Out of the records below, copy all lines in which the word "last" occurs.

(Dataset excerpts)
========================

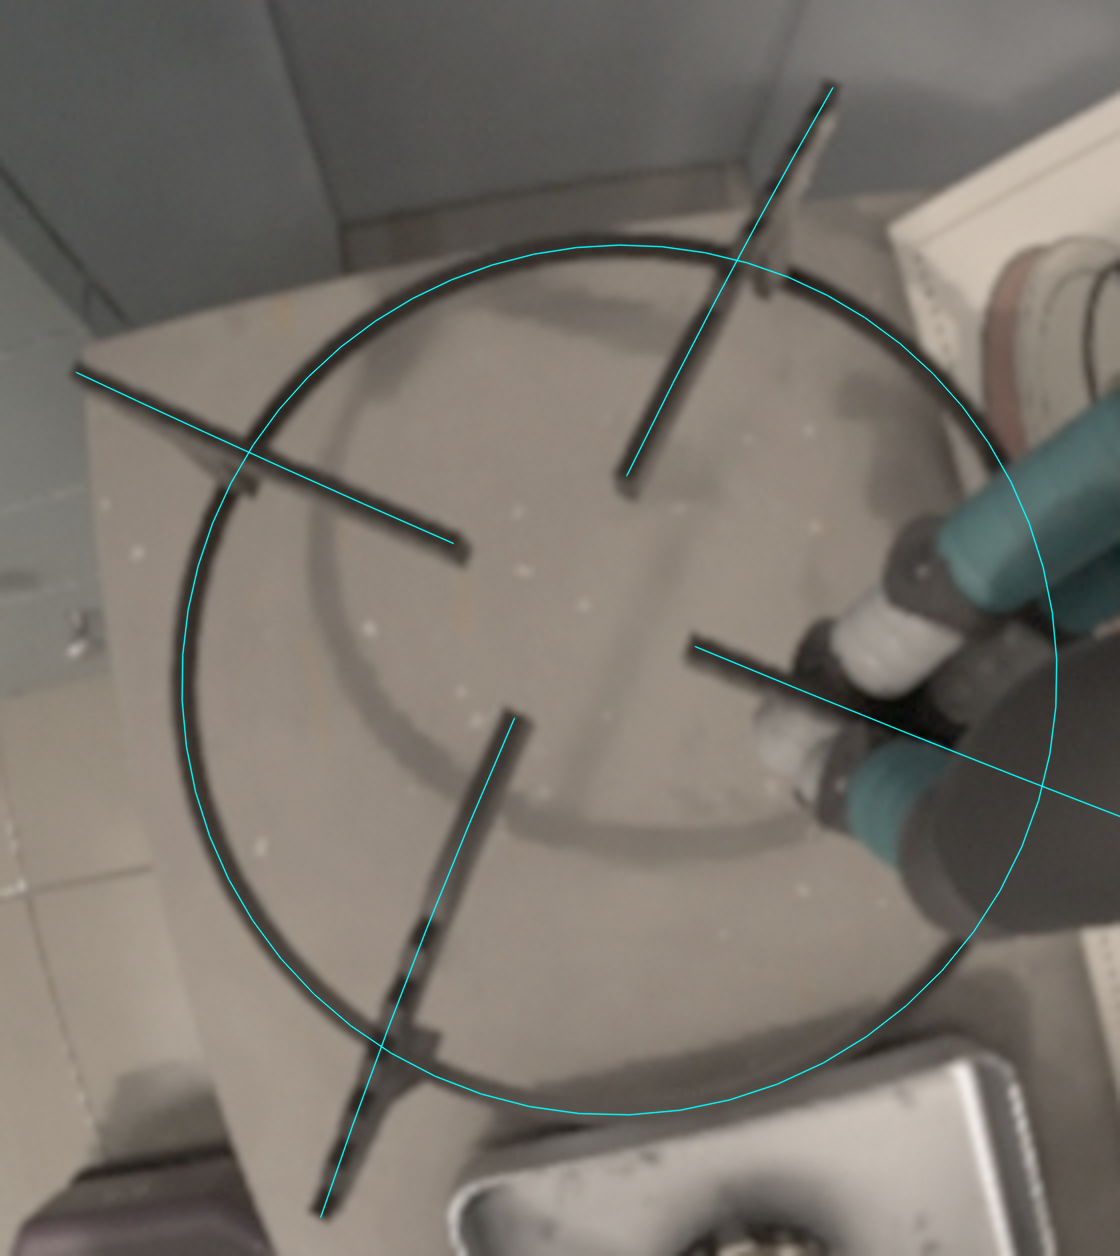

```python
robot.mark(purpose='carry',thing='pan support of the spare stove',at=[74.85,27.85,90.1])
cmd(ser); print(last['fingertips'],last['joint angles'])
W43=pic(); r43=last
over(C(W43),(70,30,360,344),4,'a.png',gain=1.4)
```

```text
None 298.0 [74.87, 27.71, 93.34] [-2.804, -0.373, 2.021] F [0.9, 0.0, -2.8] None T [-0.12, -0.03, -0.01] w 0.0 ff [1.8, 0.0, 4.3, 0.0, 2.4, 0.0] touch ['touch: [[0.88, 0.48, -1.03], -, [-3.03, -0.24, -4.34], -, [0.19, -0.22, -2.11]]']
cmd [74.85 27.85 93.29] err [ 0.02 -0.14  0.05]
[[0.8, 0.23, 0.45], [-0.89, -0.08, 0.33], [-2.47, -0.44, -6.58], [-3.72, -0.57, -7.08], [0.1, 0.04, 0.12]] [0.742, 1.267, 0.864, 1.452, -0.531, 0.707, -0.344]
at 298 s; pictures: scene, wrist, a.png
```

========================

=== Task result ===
cmd(ser); print(last['fingertips'],last['joint angles'])
W43=pic(); r43=last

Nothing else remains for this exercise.